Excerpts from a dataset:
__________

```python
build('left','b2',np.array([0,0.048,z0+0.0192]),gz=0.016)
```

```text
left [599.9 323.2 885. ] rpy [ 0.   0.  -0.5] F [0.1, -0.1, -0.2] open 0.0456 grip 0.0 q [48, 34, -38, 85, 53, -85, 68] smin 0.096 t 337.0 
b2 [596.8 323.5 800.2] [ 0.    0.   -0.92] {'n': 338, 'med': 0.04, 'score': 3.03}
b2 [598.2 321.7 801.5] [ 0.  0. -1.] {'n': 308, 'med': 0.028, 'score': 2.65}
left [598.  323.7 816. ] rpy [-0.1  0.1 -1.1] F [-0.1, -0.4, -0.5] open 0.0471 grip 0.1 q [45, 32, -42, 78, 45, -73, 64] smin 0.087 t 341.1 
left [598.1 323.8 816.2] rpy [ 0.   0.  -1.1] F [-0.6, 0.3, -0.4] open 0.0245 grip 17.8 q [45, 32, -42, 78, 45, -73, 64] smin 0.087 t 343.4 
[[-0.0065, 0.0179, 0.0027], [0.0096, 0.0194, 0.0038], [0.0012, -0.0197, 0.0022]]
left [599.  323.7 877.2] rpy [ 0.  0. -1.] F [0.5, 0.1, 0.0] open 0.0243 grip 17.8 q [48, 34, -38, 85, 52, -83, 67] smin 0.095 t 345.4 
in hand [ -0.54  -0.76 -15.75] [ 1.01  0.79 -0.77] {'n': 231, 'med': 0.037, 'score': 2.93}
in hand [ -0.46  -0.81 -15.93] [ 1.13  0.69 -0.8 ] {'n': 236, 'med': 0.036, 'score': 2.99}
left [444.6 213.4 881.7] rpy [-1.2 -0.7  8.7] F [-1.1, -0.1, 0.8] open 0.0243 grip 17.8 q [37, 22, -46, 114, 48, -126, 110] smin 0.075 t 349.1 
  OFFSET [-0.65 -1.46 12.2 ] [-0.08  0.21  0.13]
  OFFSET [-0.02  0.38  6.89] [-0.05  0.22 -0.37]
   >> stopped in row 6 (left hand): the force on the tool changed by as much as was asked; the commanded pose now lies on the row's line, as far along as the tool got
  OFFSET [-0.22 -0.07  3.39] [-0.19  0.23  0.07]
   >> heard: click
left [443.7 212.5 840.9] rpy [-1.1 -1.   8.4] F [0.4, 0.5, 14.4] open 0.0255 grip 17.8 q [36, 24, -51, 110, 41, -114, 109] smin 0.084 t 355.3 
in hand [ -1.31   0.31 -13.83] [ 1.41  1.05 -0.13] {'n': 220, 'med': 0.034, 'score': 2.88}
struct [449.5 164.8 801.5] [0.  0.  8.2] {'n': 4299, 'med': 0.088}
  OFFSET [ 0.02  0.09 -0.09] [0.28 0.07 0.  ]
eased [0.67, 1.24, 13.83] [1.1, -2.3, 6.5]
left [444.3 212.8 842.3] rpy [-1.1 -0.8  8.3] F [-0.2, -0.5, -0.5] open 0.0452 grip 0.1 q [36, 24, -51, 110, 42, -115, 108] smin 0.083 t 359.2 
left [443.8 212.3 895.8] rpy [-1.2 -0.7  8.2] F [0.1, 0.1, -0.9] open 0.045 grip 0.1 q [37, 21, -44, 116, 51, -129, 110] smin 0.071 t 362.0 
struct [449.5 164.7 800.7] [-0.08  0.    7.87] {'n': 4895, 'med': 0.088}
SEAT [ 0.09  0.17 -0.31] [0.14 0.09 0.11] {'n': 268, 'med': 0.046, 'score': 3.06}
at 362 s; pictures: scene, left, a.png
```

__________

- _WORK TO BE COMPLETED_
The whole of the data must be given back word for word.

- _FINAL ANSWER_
```python
build('left','b2',np.array([0,0.048,z0+0.0192]),gz=0.016)
```

```text
left [599.9 323.2 885. ] rpy [ 0.   0.  -0.5] F [0.1, -0.1, -0.2] open 0.0456 grip 0.0 q [48, 34, -38, 85, 53, -85, 68] smin 0.096 t 337.0 
b2 [596.8 323.5 800.2] [ 0.    0.   -0.92] {'n': 338, 'med': 0.04, 'score': 3.03}
b2 [598.2 321.7 801.5] [ 0.  0. -1.] {'n': 308, 'med': 0.028, 'score': 2.65}
left [598.  323.7 816. ] rpy [-0.1  0.1 -1.1] F [-0.1, -0.4, -0.5] open 0.0471 grip 0.1 q [45, 32, -42, 78, 45, -73, 64] smin 0.087 t 341.1 
left [598.1 323.8 816.2] rpy [ 0.   0.  -1.1] F [-0.6, 0.3, -0.4] open 0.0245 grip 17.8 q [45, 32, -42, 78, 45, -73, 64] smin 0.087 t 343.4 
[[-0.0065, 0.0179, 0.0027], [0.0096, 0.0194, 0.0038], [0.0012, -0.0197, 0.0022]]
left [599.  323.7 877.2] rpy [ 0.  0. -1.] F [0.5, 0.1, 0.0] open 0.0243 grip 17.8 q [48, 34, -38, 85, 52, -83, 67] smin 0.095 t 345.4 
in hand [ -0.54  -0.76 -15.75] [ 1.01  0.79 -0.77] {'n': 231, 'med': 0.037, 'score': 2.93}
in hand [ -0.46  -0.81 -15.93] [ 1.13  0.69 -0.8 ] {'n': 236, 'med': 0.036, 'score': 2.99}
left [444.6 213.4 881.7] rpy [-1.2 -0.7  8.7] F [-1.1, -0.1, 0.8] open 0.0243 grip 17.8 q [37, 22, -46, 114, 48, -126, 110] smin 0.075 t 349.1 
  OFFSET [-0.65 -1.46 12.2 ] [-0.08  0.21  0.13]
  OFFSET [-0.02  0.38  6.89] [-0.05  0.22 -0.37]
   >> stopped in row 6 (left hand): the force on the tool changed by as much as was asked; the commanded pose now lies on the row's line, as far along as the tool got
  OFFSET [-0.22 -0.07  3.39] [-0.19  0.23  0.07]
   >> heard: click
left [443.7 212.5 840.9] rpy [-1.1 -1.   8.4] F [0.4, 0.5, 14.4] open 0.0255 grip 17.8 q [36, 24, -51, 110, 41, -114, 109] smin 0.084 t 355.3 
in hand [ -1.31   0.31 -13.83] [ 1.41  1.05 -0.13] {'n': 220, 'med': 0.034, 'score': 2.88}
struct [449.5 164.8 801.5] [0.  0.  8.2] {'n': 4299, 'med': 0.088}
  OFFSET [ 0.02  0.09 -0.09] [0.28 0.07 0.  ]
eased [0.67, 1.24, 13.83] [1.1, -2.3, 6.5]
left [444.3 212.8 842.3] rpy [-1.1 -0.8  8.3] F [-0.2, -0.5, -0.5] open 0.0452 grip 0.1 q [36, 24, -51, 110, 42, -115, 108] smin 0.083 t 359.2 
left [443.8 212.3 895.8] rpy [-1.2 -0.7  8.2] F [0.1, 0.1, -0.9] open 0.045 grip 0.1 q [37, 21, -44, 116, 51, -129, 110] smin 0.071 t 362.0 
struct [449.5 164.7 800.7] [-0.08  0.    7.87] {'n': 4895, 'med': 0.088}
SEAT [ 0.09  0.17 -0.31] [0.14 0.09 0.11] {'n': 268, 'med': 0.046, 'score': 3.06}
at 362 s; pictures: scene, left, a.png
```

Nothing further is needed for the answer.